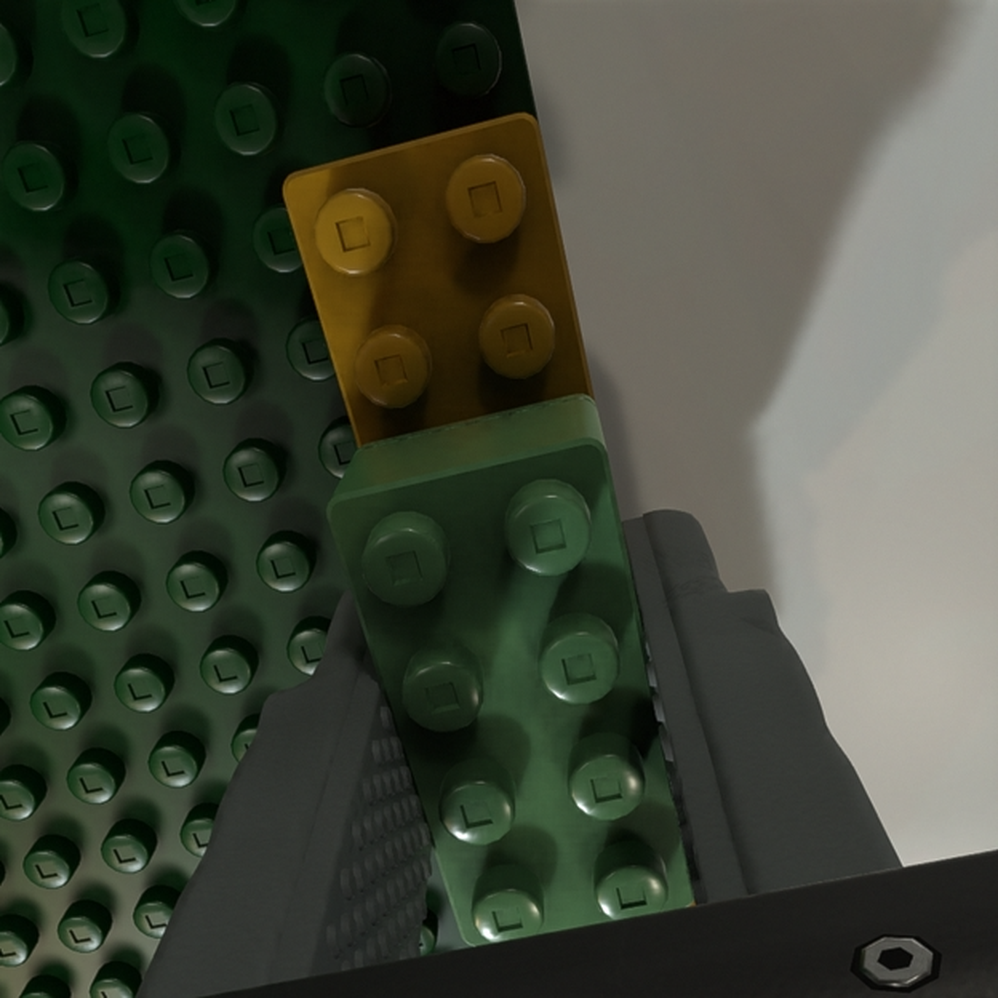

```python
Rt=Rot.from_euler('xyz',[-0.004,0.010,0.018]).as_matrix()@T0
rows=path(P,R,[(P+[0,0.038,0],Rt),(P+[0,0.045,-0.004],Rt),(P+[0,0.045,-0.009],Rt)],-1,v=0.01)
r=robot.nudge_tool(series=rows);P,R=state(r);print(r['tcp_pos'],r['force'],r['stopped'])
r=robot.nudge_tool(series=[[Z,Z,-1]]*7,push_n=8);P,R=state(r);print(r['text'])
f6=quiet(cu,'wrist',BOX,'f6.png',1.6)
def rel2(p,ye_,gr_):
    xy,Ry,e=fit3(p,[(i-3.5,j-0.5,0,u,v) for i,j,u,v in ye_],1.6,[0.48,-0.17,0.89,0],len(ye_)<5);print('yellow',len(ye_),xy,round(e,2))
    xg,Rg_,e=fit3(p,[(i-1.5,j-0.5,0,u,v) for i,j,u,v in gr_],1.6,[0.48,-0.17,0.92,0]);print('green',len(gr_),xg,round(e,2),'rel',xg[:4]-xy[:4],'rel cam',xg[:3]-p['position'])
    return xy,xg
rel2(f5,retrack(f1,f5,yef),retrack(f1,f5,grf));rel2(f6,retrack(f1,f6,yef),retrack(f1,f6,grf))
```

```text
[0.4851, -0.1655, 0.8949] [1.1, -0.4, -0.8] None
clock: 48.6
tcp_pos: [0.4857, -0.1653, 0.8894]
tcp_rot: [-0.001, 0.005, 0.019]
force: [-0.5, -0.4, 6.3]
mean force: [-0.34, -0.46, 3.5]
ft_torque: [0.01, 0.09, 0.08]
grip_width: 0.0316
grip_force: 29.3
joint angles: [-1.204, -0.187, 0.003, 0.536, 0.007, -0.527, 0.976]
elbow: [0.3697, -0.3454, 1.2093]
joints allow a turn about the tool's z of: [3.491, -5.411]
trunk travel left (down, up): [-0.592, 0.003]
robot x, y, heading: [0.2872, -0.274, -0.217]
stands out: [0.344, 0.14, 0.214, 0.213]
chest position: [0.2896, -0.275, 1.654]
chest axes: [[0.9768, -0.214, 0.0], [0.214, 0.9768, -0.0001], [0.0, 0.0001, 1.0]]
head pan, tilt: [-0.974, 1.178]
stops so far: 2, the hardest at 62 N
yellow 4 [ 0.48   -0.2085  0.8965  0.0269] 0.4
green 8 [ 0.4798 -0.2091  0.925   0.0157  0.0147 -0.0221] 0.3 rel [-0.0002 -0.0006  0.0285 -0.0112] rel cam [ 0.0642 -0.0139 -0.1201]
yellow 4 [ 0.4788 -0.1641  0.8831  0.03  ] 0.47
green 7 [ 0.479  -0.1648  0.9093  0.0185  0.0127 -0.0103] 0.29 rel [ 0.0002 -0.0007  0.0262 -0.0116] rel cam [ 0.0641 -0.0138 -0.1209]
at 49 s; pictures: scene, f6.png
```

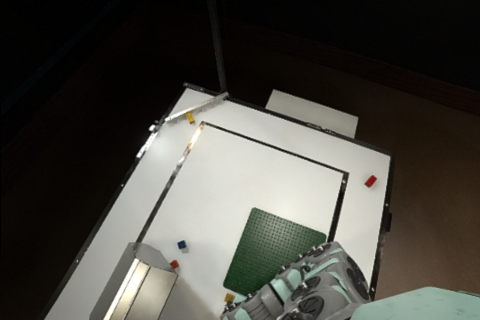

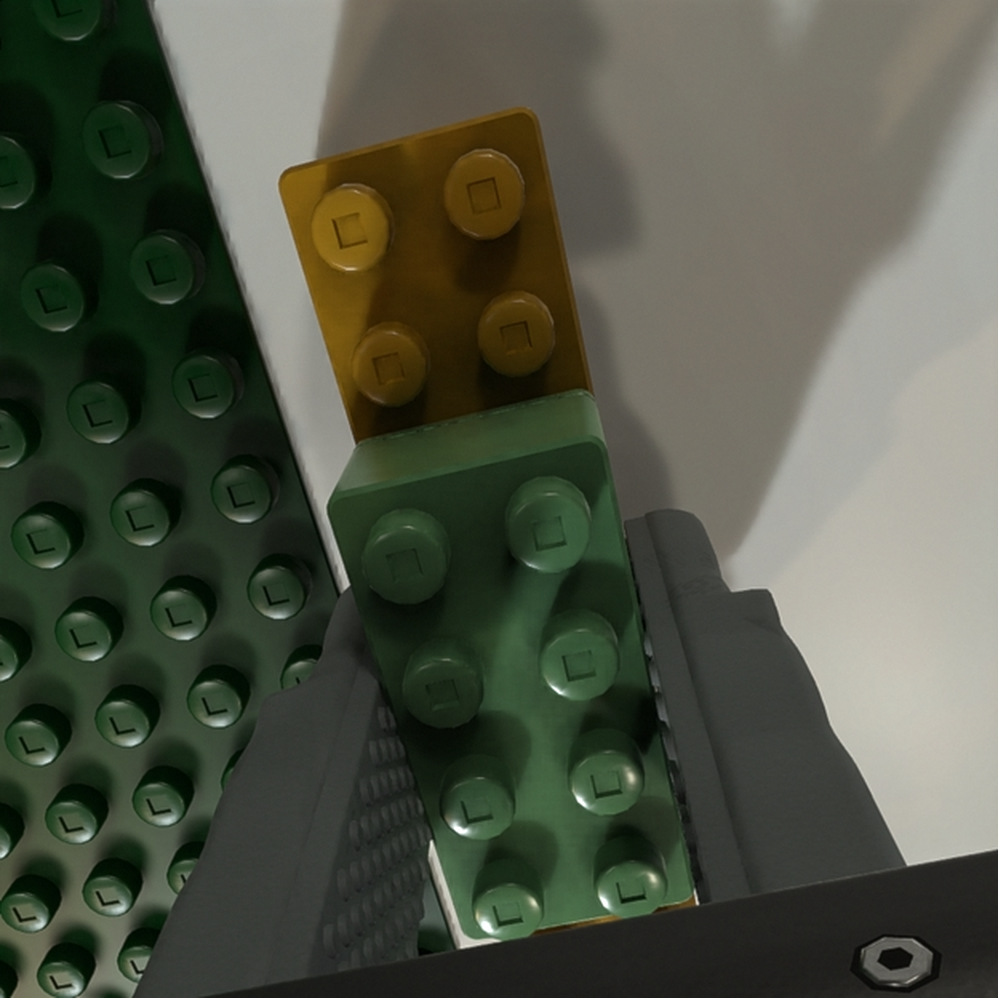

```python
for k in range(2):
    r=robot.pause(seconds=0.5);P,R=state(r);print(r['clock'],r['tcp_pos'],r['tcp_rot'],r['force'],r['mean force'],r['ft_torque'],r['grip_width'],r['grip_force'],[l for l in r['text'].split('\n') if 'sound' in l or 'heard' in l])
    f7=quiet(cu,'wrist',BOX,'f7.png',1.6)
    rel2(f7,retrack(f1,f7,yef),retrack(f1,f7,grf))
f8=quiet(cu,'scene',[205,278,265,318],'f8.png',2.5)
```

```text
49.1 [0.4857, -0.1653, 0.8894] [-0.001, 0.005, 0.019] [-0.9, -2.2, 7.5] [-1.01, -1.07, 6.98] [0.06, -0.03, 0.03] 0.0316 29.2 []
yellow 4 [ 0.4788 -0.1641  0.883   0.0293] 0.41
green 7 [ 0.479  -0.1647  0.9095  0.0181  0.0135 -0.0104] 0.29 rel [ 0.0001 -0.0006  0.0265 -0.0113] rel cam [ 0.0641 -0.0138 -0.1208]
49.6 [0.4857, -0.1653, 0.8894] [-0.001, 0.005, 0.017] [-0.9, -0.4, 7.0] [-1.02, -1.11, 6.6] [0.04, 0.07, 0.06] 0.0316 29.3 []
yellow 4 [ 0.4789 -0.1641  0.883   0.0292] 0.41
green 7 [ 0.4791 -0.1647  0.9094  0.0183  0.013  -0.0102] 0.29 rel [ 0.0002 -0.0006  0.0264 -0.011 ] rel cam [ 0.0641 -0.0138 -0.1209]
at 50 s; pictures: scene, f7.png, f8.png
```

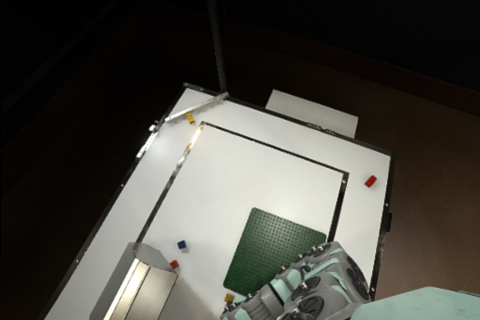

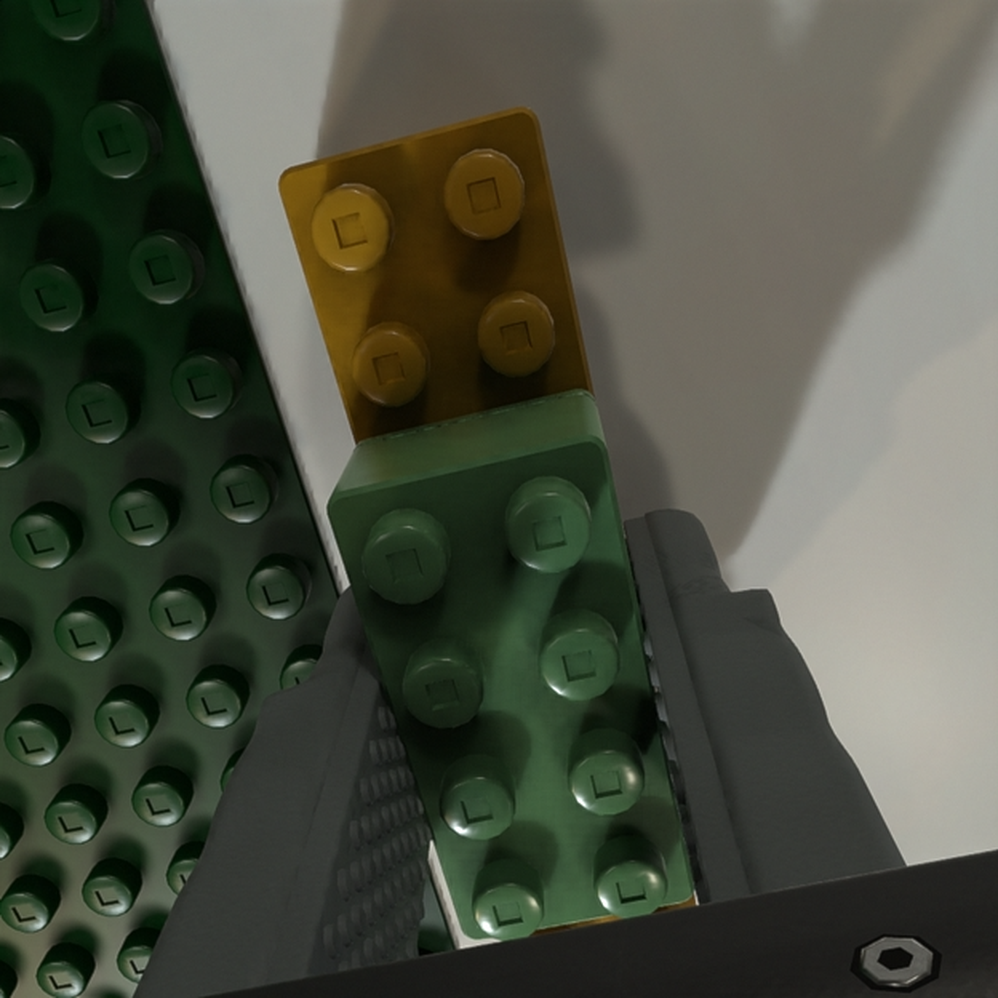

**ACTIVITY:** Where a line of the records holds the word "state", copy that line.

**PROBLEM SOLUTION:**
r=robot.nudge_tool(series=rows);P,R=state(r);print(r['tcp_pos'],r['force'],r['stopped'])
r=robot.nudge_tool(series=[[Z,Z,-1]]*7,push_n=8);P,R=state(r);print(r['text'])
    r=robot.pause(seconds=0.5);P,R=state(r);print(r['clock'],r['tcp_pos'],r['tcp_rot'],r['force'],r['mean force'],r['ft_torque'],r['grip_width'],r['grip_force'],[l for l in r['text'].split('\n') if 'sound' in l or 'heard' in l])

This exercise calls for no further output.